Neste, havia quatro réus. Da esquerda para a direita, na imagem: Werner Lampe (Torben Meyer), Emil Hahn (Werner Klemperer), Friedrich Hoffstetter (Martin Brandt) e Ernst Janning (Burt Lancaster), este último um dos maiores luminares do Direito alemão da época, professor universitário, autor de vários livros e até então reconhecido, segundo percebo, como um humanista. Isso fica claro na passagem em que uma testemunha menciona que ao defender, como advogado, um judeu acusado de manter relações sexuais com uma ariana, acreditou na absolvição do réu porque o juiz era Janning. Mas no final sobreveio a condenação.
Tais condenações envolviam esterilizações compulsórias e envio para os campos de concentração, barbaridades que, consoante o entendimento do tribunal, não teriam respaldo nem mesmo no sistema legal então vigente na Alemanha. Entendimento que, claro, desperta intermináveis controvérsias. Depois de ver o filme e matutar a respeito, e considerando não ter nenhum conhecimento decente sobre aquele momento histórico ou sobre o processo, cheguei à conclusão de que absolveria os réus, como por sinal entendeu um dos três juízes, que acabou vencido, mas fez questão de fundamentar a sua divergência. A meu ver, os réus, sendo juízes e não legisladores, cumpriram as leis vigentes num regime ditatorial. Seu maior crime, talvez, tenha sido decidir horrores contra a própria consciência, mas isso a depender de se resolver se, no final das contas, eles estavam mesmo contra a política de Hitler. Janning estava, ou passou a estar, e sua alma torturada é um dos aspectos mais bonitos do filme. Ele admite a culpa e, na última oportunidade de conversar com o juiz que o condenara, Dan Haywood (Spencer Tracy), reconhece que seu veredito foi justo.

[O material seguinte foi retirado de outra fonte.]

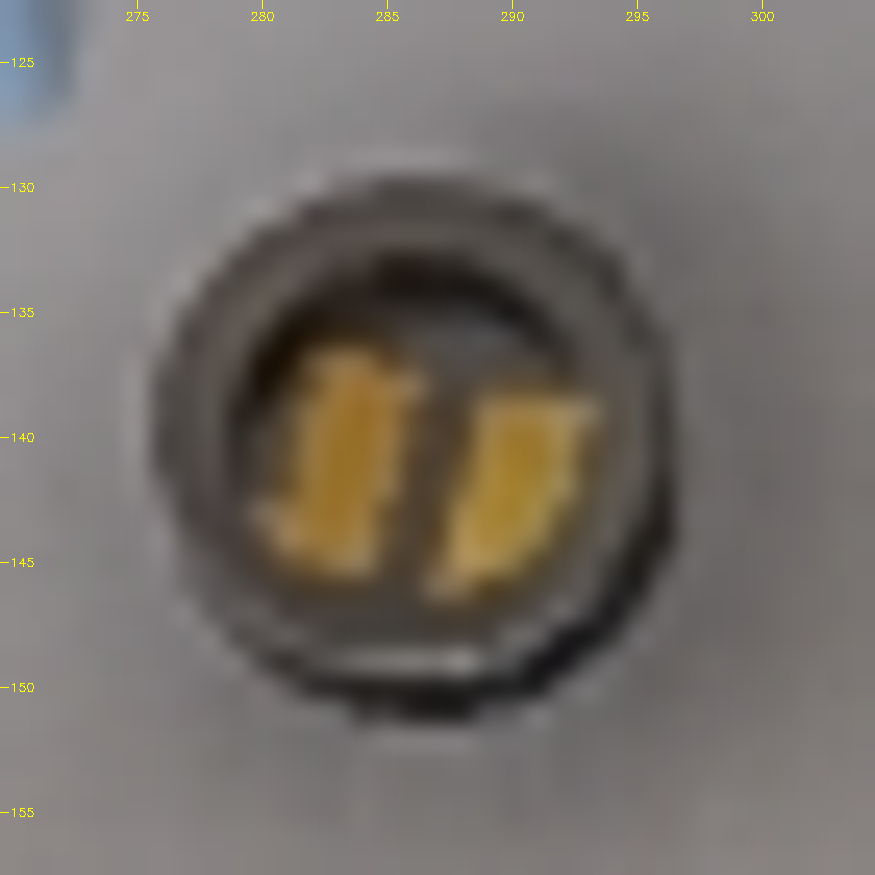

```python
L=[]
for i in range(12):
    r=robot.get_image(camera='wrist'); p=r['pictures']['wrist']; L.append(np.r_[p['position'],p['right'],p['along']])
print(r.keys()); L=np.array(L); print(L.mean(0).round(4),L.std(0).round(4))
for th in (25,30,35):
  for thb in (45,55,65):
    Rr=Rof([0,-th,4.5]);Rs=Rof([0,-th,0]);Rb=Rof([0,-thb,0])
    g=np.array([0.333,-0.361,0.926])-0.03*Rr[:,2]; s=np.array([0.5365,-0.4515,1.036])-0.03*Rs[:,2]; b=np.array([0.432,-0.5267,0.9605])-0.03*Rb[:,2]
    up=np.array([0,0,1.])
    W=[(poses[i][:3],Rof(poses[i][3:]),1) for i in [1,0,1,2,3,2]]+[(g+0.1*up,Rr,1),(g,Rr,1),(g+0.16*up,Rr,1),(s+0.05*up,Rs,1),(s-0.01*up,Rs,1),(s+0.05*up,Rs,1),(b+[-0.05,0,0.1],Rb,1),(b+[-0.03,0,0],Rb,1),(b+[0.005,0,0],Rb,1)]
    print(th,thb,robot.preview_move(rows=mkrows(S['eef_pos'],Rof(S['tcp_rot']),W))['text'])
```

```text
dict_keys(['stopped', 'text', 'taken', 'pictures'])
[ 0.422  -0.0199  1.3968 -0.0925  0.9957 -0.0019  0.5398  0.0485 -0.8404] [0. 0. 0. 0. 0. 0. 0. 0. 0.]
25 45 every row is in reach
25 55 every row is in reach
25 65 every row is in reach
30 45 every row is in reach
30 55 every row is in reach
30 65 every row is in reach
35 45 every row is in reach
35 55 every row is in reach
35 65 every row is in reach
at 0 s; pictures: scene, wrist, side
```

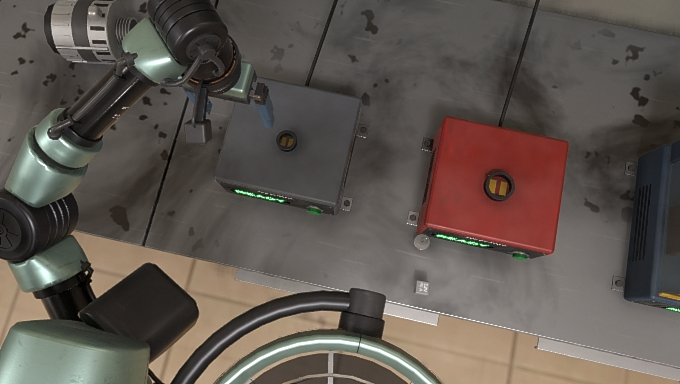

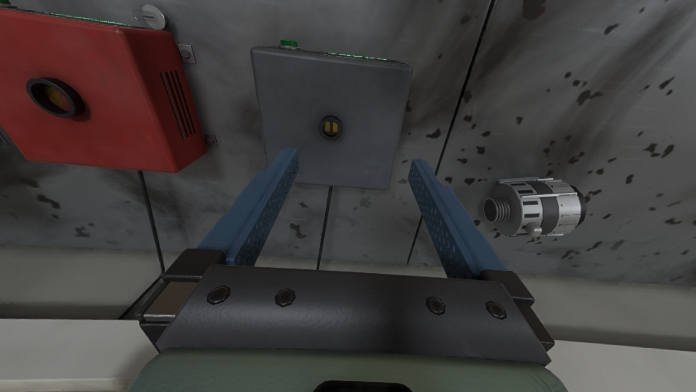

Tenho razões para preferir o telefilme de 2000. A meu ver, ele é bem mais didático para quem, como eu, lança um olhar jurídico sobre o tema. As razões estão enunciadas na postagem anterior, cujo link já coloquei acima. Aqui, fiquei com a sensação de que o enfoque dado ao julgamento e as diversas passagens em que se mostrava a vida dos personagens (com ênfase para Frau Bertholt, interpretada por Marlene Dietrich) serviram para criar um clima algo romanceado, mais favorável ao tom moralista dado ao roteiro, que assume contornos nítidos durante o discurso do juiz Haywood, que culmina com o anúncio da condenação dos réus à prisão perpétua (não reclame de spoilers: são fatos históricos!). Tenho por justa a crítica porque o filme é de 1961, apenas 16 anos após o final da guerra, quando as feridas ainda eram muito mais sangrantes do que em fins do século XX. E também porque a Guerra Fria atormentava o mundo com todo o vigor, dando a receita para que um elenco estelar hollywoodiano contribuísse com a ideologia do governo daquele país.
O filme, sem dúvida, é muito bom, devendo-se tributar às limitações técnicas da época os efeitos sonoros esquisitos e as horríveis montagens sempre que aparecia alguém dirigindo. Quanto à linguagem arrastada, o interesse em destacar amenidades e a descrição pontual de aspectos factuais secundários do julgamento (testes de fones de ouvido, p. ex.), tributa-se a um temperamento mais sereno dos cineastas daquele tempo, cientes de que o seu público não tinha a urgência que hoje nos domina, obrigando-nos a objetivar, resumir, priorizar tudo, porque não há tempo nem vontade de pensar em detalhes. Quanto mais em causas e consequências.

1 A contagem se refere ao tempo que levei para ver o filme de 1961, após ter visto o telefilme de 2000.